What is share buyback?
Understand in simple language what the company said in the regulatory filing… ‘The company currently has much more cash than required. Even after taking into account the amount of cash that will be required in the future, there is still a lot of surplus cash left. Therefore, instead of keeping this extra money in the bank, the company is returning it to the shareholders – that too by purchasing its own shares from the market.
Why is share buyback done?
In simple language, share buyback is when a company buys back its own shares from investors. There are several benefits of doing this:
- Less shares, more value: Reducing the number of shares increases the earnings per share (EPS), which can cause the share price to go up.

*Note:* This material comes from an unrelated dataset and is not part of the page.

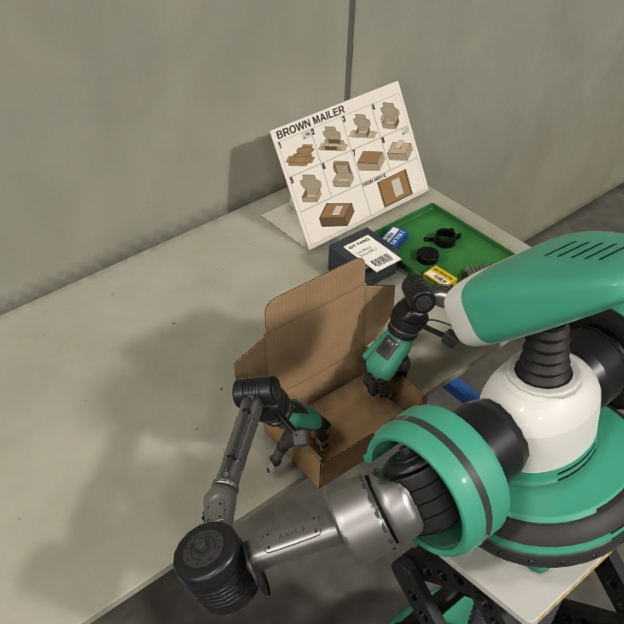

- Cash usage: If the company has more cash than required, then it gives benefit to the investors by investing it in buyback.

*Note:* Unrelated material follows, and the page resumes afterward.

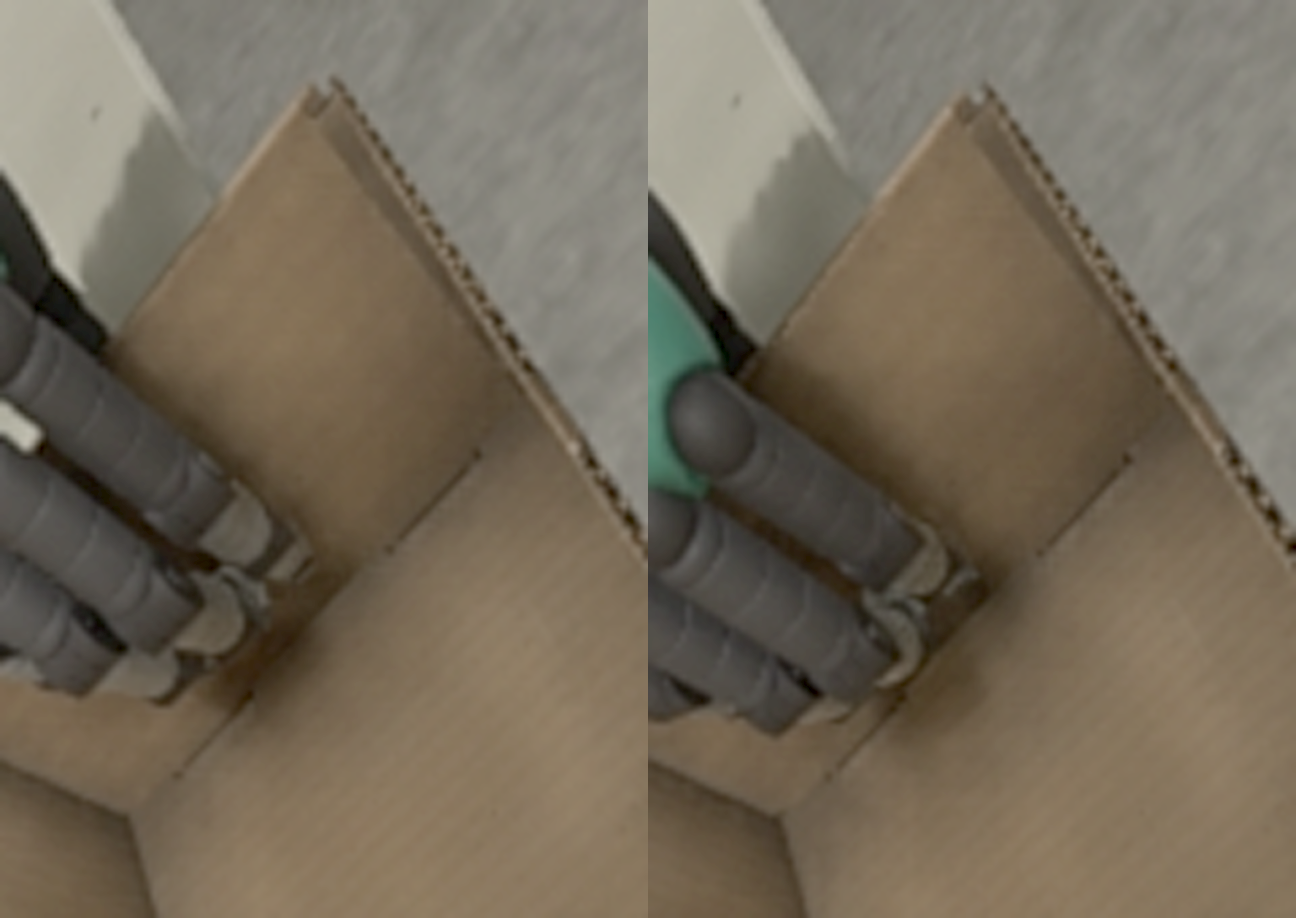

- Message of confidence: By buyback the company shows that it has confidence in its future and feels that its shares are undervalued.

Program divided into two categories, priority given to small investors
Reserved category- Small investors i.e. those who have shares of the company up to ₹ 2 lakh. They will get reservation of 15% shares, which will be more than their entitlement. The buyback ratio in the reserved category is 2:11, that is, 2 shares can be tendered for every 11 shares.
General Category- Those holding shares worth more than Rs 2 lakh come in this category. The buyback ratio in this category will be 17:706.
Entitlement means the right to tender (offer for sale) according to the number of shares held on the record date.
Dividend will increase, shareholders value will increase
Infosys believes that this buyback will prove beneficial for the shareholders. Due to reduction in equity base, return per share i.e. earnings will increase. The company will continue its half yearly dividend and will also consider giving a special dividend. The target is to achieve 85% free cash flow return in the next 5 years starting from financial year 2025.
Infosys shares fell 15% in one year
Today i.e. on November 19, Infosys shares are trading at Rs 1,541, up 3.67%. The company’s shares have risen 5.48% in the last one month. However, it has fallen by 1.21% in the last 6 months, by 15.55% in one year and by 18.14% this year i.e. from January 1 till now. The market value of the company is Rs 6.4 lakh crore.

Narayan Murthy started the company in 1981
Founded in 1981, Infosys is a NYSE listed global consulting and IT services company. The company was started with a capital of 250 dollars (approximately Rs 22,000 as of today).
The 40 year old company has around 1900 customers in more than 56 countries. It has 13 subsidiary companies across the world. Narayana Murthy of the company. The CEO and managing director is Salil Parekh. D Sundaram is the Lead Independent Director.
Infosys’ profit increased by 13.2% in the second quarter
Infosys’ consolidated net profit in the July-September quarter increased by 13.2% to Rs 7,364 crore compared to the same quarter last year. It was Rs 6,506 crore in the same quarter last year. At the same time, revenue increased by 8.6% to Rs 44,490 crore, which was earlier Rs 40,986 crore.